An insurance eligibility check is a key step that ensures the insurance coverage of the patients is in sync with the procedures suggested by the practice before they are performed. Such actions allow a practice to gauge the gamut of benefits that are available to a patient while also assessing the present status of insurance coverage. This results in selecting the best treatment for the patient and a smooth billing process.
The dental team needs to monitor the appointment schedules of the patients and request the co-payment amount on or before the day of the treatment. Such a habit can earn the trust of the patient as nobody wants to be surprised with any unexpected payments while the patient is also made aware of all financial responsibilities associated with the treatment. This even helps the practice to secure dues to it before the service or treatment is rendered.
The dental team needs to document and maintain precise records of all the patients as some might have paid in full while some might still have pending dues. his helps improve the collection rate of the practice and also reduces probable cancellation of appointments as patients who have paid in advance are less likely to not turn up for treatment.
Practices can also remain compliant with government regulations such as the No Surprises Act in case a patient’s coverage is out-of-network.
The dental billing landscape is complex and always evolving. CDT codes are constantly changing and the practice needs to stay updated on all changes that are relevant to it.
If the practice does not have a dedicated or experienced dental coder, a lot of time must be spent understanding the changes or additions in codes and the impact on billing.
Claim submissions made using incorrect codes will result in rejections. To avoid such situations, the practice can deliberate on outsourcing dental billing and coding requirements to an experienced third-party specialist.
Today, many dental plans need the submission of dental procedures that could be considered medical rather than dental. A failure to comply with such demands can also result in a denial.
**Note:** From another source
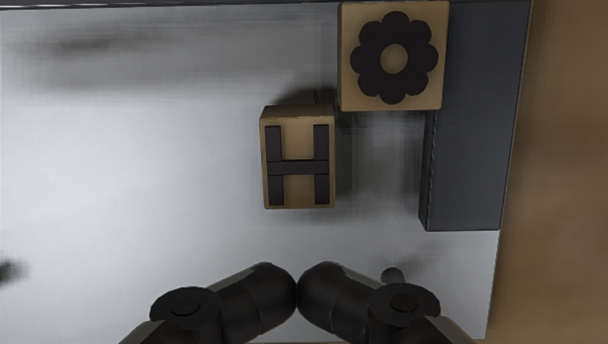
The dental team needs to maintain accurate documentation of all procedures and notes of the patient. This is a critical requirement and if needed, the practice may develop or purchase tools for the same.
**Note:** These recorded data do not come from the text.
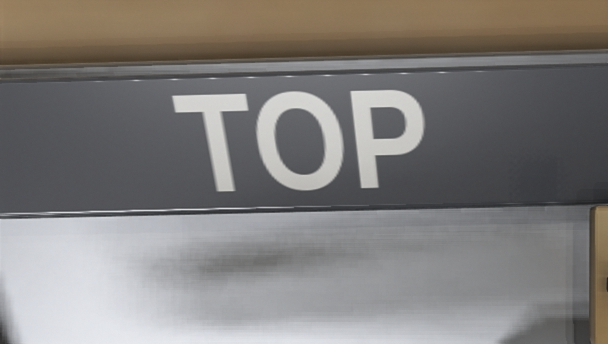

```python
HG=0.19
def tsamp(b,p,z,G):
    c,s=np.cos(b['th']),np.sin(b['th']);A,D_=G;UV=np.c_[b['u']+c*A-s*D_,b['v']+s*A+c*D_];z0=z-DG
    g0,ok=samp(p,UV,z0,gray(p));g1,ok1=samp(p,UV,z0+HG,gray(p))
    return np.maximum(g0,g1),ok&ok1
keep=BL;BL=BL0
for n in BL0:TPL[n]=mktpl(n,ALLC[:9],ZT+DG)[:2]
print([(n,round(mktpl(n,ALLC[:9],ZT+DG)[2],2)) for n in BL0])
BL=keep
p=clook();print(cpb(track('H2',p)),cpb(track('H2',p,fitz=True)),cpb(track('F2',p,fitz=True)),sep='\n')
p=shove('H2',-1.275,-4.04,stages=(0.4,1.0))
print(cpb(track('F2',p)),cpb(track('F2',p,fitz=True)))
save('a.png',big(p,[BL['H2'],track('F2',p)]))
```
During treatment, the dental team must document all key information such as x-rays, past medical or dental records, personal information, diagnostic notes, photographs, etc. These can then be electronically signed within the dental software. Such a process helps ascertain that the treatment provided to a patient is reflected precisely in the software and on the ledger at the time of billing.
The integration of electronic health records within the practice management software is vital. This enhances the billing process due to the automation of the claim submission process. This also results in faster responses from the insurance company as well as more payments on time.
An integration of EHR will also align with the services offered and result in accurate claims. Also, these EHRs maintain all the billing-related data in one place and this makes it easier for the billing team to access and handle.
An optimized and efficient dental billing process can lead to higher revenue, positive cash flows, and a more productive dental team. Besides a happier patient, it also builds a strong and solid reputation for the dental practice.